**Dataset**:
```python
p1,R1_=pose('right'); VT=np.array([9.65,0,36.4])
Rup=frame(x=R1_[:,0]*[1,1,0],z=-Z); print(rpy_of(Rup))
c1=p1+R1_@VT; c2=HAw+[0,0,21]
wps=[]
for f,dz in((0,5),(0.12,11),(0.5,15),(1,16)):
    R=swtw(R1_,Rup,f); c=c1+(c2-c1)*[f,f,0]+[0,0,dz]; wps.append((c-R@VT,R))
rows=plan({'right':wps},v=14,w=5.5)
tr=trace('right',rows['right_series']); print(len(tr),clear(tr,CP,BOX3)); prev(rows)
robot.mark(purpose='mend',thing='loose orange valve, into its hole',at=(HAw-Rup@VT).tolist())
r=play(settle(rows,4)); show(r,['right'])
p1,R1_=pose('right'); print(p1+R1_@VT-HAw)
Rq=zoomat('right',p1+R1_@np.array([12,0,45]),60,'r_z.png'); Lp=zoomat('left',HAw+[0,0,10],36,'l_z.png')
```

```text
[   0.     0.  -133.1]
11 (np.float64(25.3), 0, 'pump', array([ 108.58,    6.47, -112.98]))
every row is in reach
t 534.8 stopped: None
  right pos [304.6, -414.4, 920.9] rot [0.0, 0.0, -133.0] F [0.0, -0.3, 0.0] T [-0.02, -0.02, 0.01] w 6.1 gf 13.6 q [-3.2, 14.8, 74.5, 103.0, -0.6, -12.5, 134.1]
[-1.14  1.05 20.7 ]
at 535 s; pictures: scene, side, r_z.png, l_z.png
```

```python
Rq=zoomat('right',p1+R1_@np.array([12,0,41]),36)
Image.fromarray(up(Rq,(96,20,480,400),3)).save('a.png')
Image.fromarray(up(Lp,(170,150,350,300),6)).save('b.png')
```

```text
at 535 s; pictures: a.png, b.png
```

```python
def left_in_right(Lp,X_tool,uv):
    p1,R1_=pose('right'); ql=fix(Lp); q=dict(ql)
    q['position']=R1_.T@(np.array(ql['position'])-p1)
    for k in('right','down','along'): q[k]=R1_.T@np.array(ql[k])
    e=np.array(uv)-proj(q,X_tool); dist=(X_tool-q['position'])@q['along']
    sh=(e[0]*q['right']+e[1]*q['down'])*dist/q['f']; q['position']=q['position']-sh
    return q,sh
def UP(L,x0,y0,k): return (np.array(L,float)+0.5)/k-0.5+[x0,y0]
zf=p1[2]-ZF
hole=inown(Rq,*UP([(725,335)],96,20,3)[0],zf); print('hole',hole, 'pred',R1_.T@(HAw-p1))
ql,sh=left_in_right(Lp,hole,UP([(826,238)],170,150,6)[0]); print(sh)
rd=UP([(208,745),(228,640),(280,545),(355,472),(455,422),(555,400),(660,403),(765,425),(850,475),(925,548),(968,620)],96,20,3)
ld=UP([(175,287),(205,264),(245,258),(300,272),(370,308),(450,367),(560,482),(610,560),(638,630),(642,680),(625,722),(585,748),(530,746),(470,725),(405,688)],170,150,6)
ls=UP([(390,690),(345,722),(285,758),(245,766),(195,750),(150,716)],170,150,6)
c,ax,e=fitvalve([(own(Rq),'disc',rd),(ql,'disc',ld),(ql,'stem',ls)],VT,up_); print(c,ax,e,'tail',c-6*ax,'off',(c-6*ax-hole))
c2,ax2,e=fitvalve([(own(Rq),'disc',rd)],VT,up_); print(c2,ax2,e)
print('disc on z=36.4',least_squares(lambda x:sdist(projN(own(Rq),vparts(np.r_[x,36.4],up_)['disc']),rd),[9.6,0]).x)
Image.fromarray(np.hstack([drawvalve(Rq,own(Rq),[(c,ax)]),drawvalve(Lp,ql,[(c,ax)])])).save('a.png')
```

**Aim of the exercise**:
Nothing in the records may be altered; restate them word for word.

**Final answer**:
```python
p1,R1_=pose('right'); VT=np.array([9.65,0,36.4])
Rup=frame(x=R1_[:,0]*[1,1,0],z=-Z); print(rpy_of(Rup))
c1=p1+R1_@VT; c2=HAw+[0,0,21]
wps=[]
for f,dz in((0,5),(0.12,11),(0.5,15),(1,16)):
    R=swtw(R1_,Rup,f); c=c1+(c2-c1)*[f,f,0]+[0,0,dz]; wps.append((c-R@VT,R))
rows=plan({'right':wps},v=14,w=5.5)
tr=trace('right',rows['right_series']); print(len(tr),clear(tr,CP,BOX3)); prev(rows)
robot.mark(purpose='mend',thing='loose orange valve, into its hole',at=(HAw-Rup@VT).tolist())
r=play(settle(rows,4)); show(r,['right'])
p1,R1_=pose('right'); print(p1+R1_@VT-HAw)
Rq=zoomat('right',p1+R1_@np.array([12,0,45]),60,'r_z.png'); Lp=zoomat('left',HAw+[0,0,10],36,'l_z.png')
```

```text
[   0.     0.  -133.1]
11 (np.float64(25.3), 0, 'pump', array([ 108.58,    6.47, -112.98]))
every row is in reach
t 534.8 stopped: None
  right pos [304.6, -414.4, 920.9] rot [0.0, 0.0, -133.0] F [0.0, -0.3, 0.0] T [-0.02, -0.02, 0.01] w 6.1 gf 13.6 q [-3.2, 14.8, 74.5, 103.0, -0.6, -12.5, 134.1]
[-1.14  1.05 20.7 ]
at 535 s; pictures: scene, side, r_z.png, l_z.png
```

```python
Rq=zoomat('right',p1+R1_@np.array([12,0,41]),36)
Image.fromarray(up(Rq,(96,20,480,400),3)).save('a.png')
Image.fromarray(up(Lp,(170,150,350,300),6)).save('b.png')
```

```text
at 535 s; pictures: a.png, b.png
```

```python
def left_in_right(Lp,X_tool,uv):
    p1,R1_=pose('right'); ql=fix(Lp); q=dict(ql)
    q['position']=R1_.T@(np.array(ql['position'])-p1)
    for k in('right','down','along'): q[k]=R1_.T@np.array(ql[k])
    e=np.array(uv)-proj(q,X_tool); dist=(X_tool-q['position'])@q['along']
    sh=(e[0]*q['right']+e[1]*q['down'])*dist/q['f']; q['position']=q['position']-sh
    return q,sh
def UP(L,x0,y0,k): return (np.array(L,float)+0.5)/k-0.5+[x0,y0]
zf=p1[2]-ZF
hole=inown(Rq,*UP([(725,335)],96,20,3)[0],zf); print('hole',hole, 'pred',R1_.T@(HAw-p1))
ql,sh=left_in_right(Lp,hole,UP([(826,238)],170,150,6)[0]); print(sh)
rd=UP([(208,745),(228,640),(280,545),(355,472),(455,422),(555,400),(660,403),(765,425),(850,475),(925,548),(968,620)],96,20,3)
ld=UP([(175,287),(205,264),(245,258),(300,272),(370,308),(450,367),(560,482),(610,560),(638,630),(642,680),(625,722),(585,748),(530,746),(470,725),(405,688)],170,150,6)
ls=UP([(390,690),(345,722),(285,758),(245,766),(195,750),(150,716)],170,150,6)
c,ax,e=fitvalve([(own(Rq),'disc',rd),(ql,'disc',ld),(ql,'stem',ls)],VT,up_); print(c,ax,e,'tail',c-6*ax,'off',(c-6*ax-hole))
c2,ax2,e=fitvalve([(own(Rq),'disc',rd)],VT,up_); print(c2,ax2,e)
print('disc on z=36.4',least_squares(lambda x:sdist(projN(own(Rq),vparts(np.r_[x,36.4],up_)['disc']),rd),[9.6,0]).x)
Image.fromarray(np.hstack([drawvalve(Rq,own(Rq),[(c,ax)]),drawvalve(Lp,ql,[(c,ax)])])).save('a.png')
```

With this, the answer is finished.